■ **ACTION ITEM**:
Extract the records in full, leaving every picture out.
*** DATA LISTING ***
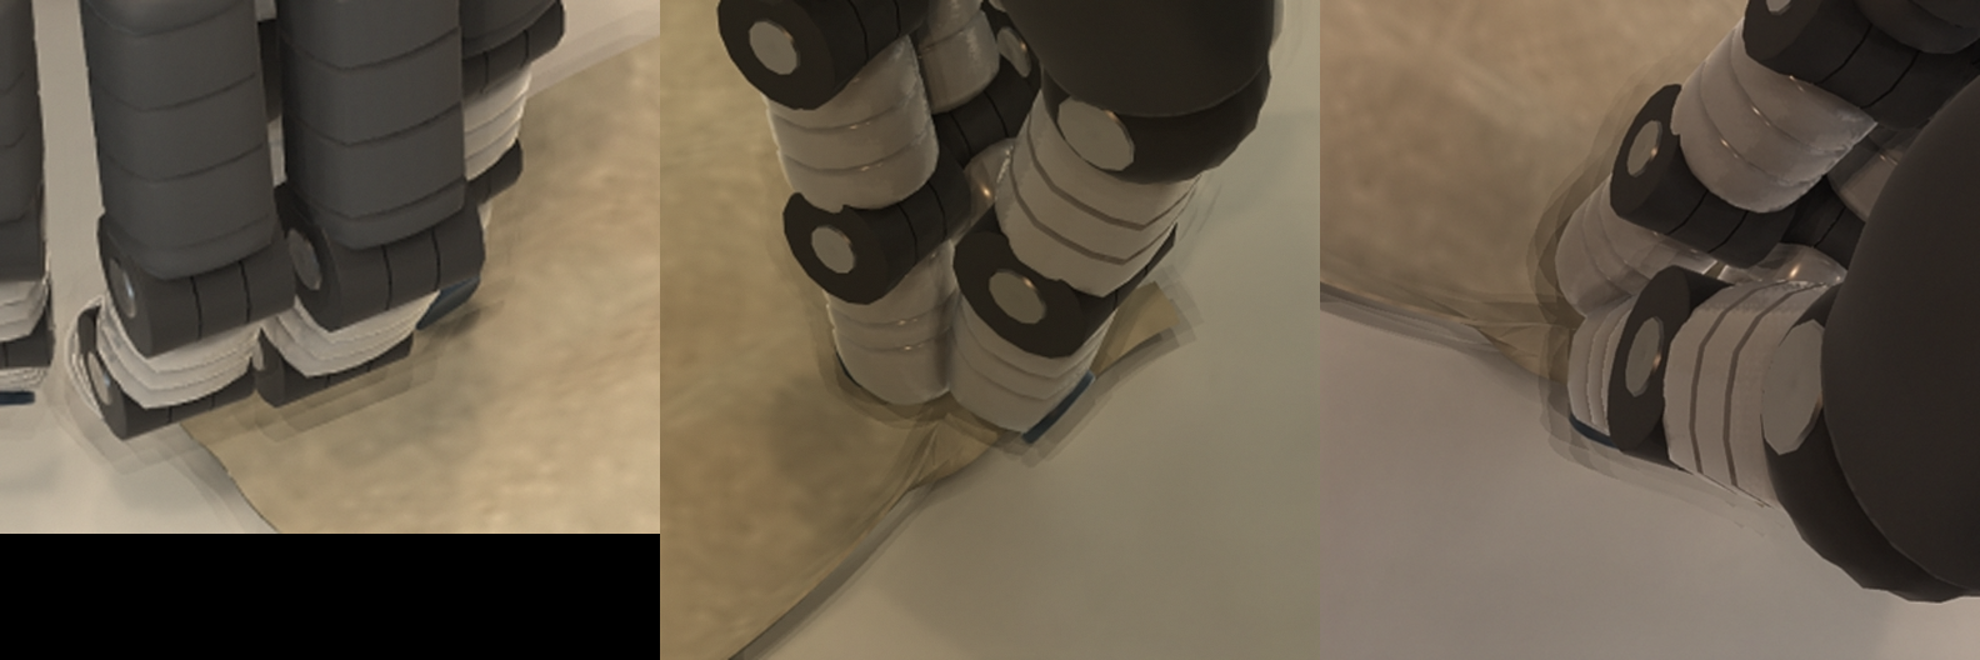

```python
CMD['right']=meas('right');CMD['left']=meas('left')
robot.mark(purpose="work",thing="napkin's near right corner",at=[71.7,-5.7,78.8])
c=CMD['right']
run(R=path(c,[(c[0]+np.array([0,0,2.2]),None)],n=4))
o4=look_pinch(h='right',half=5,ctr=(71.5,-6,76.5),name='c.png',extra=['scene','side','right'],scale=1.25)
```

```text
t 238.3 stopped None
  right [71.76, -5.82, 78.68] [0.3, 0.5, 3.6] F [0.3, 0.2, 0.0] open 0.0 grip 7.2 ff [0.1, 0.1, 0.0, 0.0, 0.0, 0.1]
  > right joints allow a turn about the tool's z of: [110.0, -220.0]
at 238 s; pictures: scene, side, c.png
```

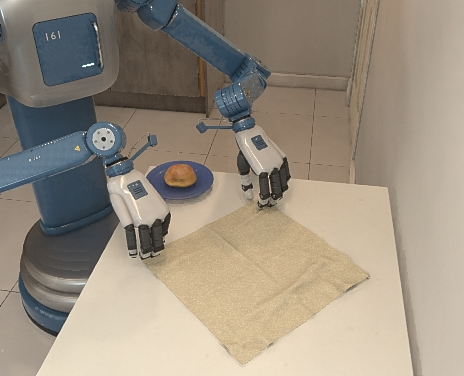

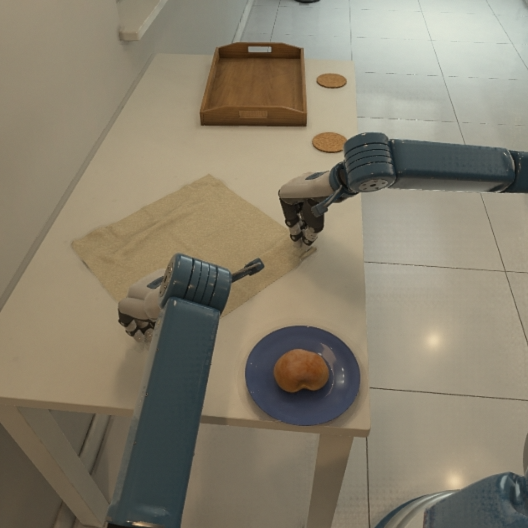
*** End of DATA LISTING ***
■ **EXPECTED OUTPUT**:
```python
CMD['right']=meas('right');CMD['left']=meas('left')
robot.mark(purpose="work",thing="napkin's near right corner",at=[71.7,-5.7,78.8])
c=CMD['right']
run(R=path(c,[(c[0]+np.array([0,0,2.2]),None)],n=4))
o4=look_pinch(h='right',half=5,ctr=(71.5,-6,76.5),name='c.png',extra=['scene','side','right'],scale=1.25)
```

```text
t 238.3 stopped None
  right [71.76, -5.82, 78.68] [0.3, 0.5, 3.6] F [0.3, 0.2, 0.0] open 0.0 grip 7.2 ff [0.1, 0.1, 0.0, 0.0, 0.0, 0.1]
  > right joints allow a turn about the tool's z of: [110.0, -220.0]
at 238 s; pictures: scene, side, c.png
```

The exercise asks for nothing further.